Ее совершенная неповторимость, фантазии и импровизации на несколько месяцев привязали меня.
Потом музыка сфер смолкла.
Но она была права — с тех пор спать одновременно с несколькими я не мог, вернее, не хотел. За редким исключением.
И совершенно не мог ложиться с женщиной, ко мне безразличной. Если она не проявляла ко мне интереса, я ощущал себя насильником.
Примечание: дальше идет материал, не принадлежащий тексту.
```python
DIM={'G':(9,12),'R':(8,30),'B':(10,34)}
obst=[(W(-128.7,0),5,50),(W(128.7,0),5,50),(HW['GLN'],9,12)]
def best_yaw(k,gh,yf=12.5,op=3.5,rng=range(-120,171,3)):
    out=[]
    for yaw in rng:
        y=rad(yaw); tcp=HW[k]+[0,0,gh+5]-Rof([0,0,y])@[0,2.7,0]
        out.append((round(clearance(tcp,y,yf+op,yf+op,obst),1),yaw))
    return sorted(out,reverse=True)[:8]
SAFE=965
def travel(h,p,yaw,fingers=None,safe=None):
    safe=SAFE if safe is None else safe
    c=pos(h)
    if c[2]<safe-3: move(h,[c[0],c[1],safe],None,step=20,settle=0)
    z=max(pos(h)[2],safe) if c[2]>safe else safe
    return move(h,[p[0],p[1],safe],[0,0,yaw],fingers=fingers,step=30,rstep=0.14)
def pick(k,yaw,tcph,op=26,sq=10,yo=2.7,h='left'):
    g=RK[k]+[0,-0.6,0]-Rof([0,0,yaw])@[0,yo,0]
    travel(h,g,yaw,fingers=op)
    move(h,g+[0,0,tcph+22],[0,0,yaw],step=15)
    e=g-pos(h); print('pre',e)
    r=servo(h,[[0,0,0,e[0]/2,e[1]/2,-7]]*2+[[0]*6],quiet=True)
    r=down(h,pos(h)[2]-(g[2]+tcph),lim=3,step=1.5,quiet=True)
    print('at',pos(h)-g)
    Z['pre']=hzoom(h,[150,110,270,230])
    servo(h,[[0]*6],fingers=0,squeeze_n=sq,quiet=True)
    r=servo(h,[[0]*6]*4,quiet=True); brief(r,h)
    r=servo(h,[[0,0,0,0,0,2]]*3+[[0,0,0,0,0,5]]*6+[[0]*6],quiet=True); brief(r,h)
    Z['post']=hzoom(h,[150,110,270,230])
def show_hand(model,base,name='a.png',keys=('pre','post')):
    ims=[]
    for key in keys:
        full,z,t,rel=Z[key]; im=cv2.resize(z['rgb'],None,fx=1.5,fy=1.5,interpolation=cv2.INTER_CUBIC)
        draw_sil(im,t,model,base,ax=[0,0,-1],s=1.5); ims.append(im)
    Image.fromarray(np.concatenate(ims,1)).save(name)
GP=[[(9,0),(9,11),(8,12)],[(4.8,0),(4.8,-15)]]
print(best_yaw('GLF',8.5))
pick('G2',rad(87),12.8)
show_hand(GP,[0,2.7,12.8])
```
«Избалован или, может, гордыня?» Ну что интересного, когда подружка даже не притворяется, что любит. Даже моя безотказная данность после того ликбеза в подобных ситуациях недоумевает. Вот новости-то! Но зато, когда проявляется интерес, можно ломать переборки. Легко. (Наконец-то «Он» становится разборчив, но, думаю, что ненадолго. Возможно, приобретает некоторую интеллигентность в сексуальных отношениях. Это пройдет.)
Что касается женщин как музыкальных произведений, то они чаще всего были короткими, как увертюра или даже как удар смычка. В итоге количество женщин нисколько не уменьшилось, звучали они все глуше и на одной ноте, и все шло к тому, что я перестану их различать.
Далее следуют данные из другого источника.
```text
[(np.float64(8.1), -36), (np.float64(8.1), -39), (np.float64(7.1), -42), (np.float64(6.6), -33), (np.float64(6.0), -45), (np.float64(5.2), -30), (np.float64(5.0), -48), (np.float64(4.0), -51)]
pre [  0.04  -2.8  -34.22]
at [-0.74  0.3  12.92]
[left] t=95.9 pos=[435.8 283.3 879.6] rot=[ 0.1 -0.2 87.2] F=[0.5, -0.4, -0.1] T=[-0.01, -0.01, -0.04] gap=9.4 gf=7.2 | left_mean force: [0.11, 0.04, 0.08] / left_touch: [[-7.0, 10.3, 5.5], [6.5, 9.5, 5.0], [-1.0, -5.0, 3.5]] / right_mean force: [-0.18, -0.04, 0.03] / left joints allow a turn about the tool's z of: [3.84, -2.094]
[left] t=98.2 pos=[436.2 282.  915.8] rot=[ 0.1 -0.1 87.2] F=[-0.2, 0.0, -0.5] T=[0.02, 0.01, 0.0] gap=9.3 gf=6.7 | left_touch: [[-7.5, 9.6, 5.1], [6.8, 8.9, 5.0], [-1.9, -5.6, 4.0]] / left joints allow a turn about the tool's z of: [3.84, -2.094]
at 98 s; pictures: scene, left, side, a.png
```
Бесконечные короткие курортные романы.
Осталось одно воспоминание: как-то в Ялте в ресторане «Таврида» я пригласил официантку и уехал с ней на Ай-Петри. Мы намеренно загулялись. Последний автобус ушел. Ночь упала внезапно, и стало холодно. Хозяин сторожки вынес нам огромный тулуп, и мы, закутавшись в него, улеглись на самой вершине. С нее, далеко внизу, насколько доступно зрению, были видны огни побережья… Чувство, что я ебал не ее, а весь Крым, сохранилось до сих пор.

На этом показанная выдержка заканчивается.